Como o síndico pode implantar um programa de conscientização e prevenção de dependência química?

Até o presente momento, nos artigos anteriores foram apresentadas aos internautas algumas noções sobre a dependência química: definição, causas, consequências e, principalmente, os malefícios.

Um dos objetivos principais dos artigos anteriores foi o de conscientizar os leitores do crescente aumento que as drogas vêm apresentando em todas as classes sociais, pois sabemos que em qualquer classe econômica e social a droga está presente, seja o álcool, cigarro (drogas lícitas), bem como as ilícitas (maconha, cocaína, crack, etc.). NÃO EXISTE LUGAR ONDE NÃO POSSAMOS ENCONTRAR SUBSTÂNCIAS ILÍCITAS: ESCOLAS, UNIVERSIDADES, BARES, NAS NOSSAS CASAS, E É CLARO, NOS CONDOMÍNIOS RESIDENCIAIS E COMERCIAIS.

E, com certeza, conhecemos pessoas ou parentes que no mínimo já experimentaram algum tipo de substância química ou que estejam passando por este problema. A porcentagem de consumo vem crescendo assustadoramente. Por exemplo, são consumidas, anualmente, nos estados Unidos, 700 toneladas de maconha, onde, em alguns estados americanos, médicos já prescrevem receitas para utilização da maconha como utilidade medicamentosa.

Não é mais possível esconder a ideia de que esse tipo de problema não vai afetar a mim ou a minha família: TODAS ESTÃO SUJEITAS A PASSAREM POR ESTE PROBLEMA DENTRO DO SEU LAR.

Devido a isto, quando lidamos com os dependentes químicos, estamos lidando não só com sua vida, mas diretamente com seu ambiente familiar: marido, esposa, filho, filha, tio, tia, ou seja, uma família inteira acaba envolvida na doença do familiar.
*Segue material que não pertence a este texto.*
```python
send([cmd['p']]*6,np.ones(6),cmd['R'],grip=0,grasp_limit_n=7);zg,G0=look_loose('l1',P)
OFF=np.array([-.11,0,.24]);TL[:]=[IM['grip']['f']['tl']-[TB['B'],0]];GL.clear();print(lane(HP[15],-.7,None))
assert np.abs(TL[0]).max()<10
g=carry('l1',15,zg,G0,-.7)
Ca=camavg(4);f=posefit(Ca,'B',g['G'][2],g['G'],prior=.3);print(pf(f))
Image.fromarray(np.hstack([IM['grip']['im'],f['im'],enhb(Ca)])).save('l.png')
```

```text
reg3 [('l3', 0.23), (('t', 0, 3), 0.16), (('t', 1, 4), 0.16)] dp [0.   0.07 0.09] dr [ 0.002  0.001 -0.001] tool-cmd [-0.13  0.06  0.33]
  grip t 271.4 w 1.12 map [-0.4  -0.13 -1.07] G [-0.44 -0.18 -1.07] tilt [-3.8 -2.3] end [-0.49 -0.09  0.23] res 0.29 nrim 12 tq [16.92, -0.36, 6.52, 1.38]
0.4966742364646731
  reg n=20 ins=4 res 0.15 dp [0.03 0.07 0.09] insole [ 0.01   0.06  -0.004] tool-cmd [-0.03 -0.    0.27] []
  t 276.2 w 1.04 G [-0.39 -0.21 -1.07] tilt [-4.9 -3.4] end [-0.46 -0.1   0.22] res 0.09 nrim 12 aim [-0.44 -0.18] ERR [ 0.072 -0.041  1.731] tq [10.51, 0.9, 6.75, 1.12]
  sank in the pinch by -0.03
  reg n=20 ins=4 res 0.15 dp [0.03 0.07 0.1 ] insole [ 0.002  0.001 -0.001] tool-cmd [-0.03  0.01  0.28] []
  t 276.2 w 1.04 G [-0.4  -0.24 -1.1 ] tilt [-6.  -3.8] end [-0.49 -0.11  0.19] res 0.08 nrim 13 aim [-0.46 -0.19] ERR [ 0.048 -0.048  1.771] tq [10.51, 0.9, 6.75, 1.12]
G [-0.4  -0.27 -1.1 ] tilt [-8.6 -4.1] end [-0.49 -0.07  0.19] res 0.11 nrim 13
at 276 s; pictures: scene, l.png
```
A família também fica doente, num fenômenos que definimos como “codependência”, assunto que abordaremos em outro artigo.

E quando moramos em um condomínio residencial, convivemos com centenas de pessoas e famílias e sabemos que este tipo de problema pode atingir algum vizinho ou colega, afetando, consequentemente, outras famílias que são contra o consumo, podendo ocorrer até conflitos entre elas.

Para isso, é preciso que o síndico deste condomínio saiba lidar com o assunto de forma direta e objetiva, mas para isso ele precisa certificar-se de que abordar um tema delicado como este não é tão simples assim, principalmente se ele não souber a dimensão, a definição e de como tratar não só a dependência química, mas como também orientar e ajudar as famílias residentes no condomínio.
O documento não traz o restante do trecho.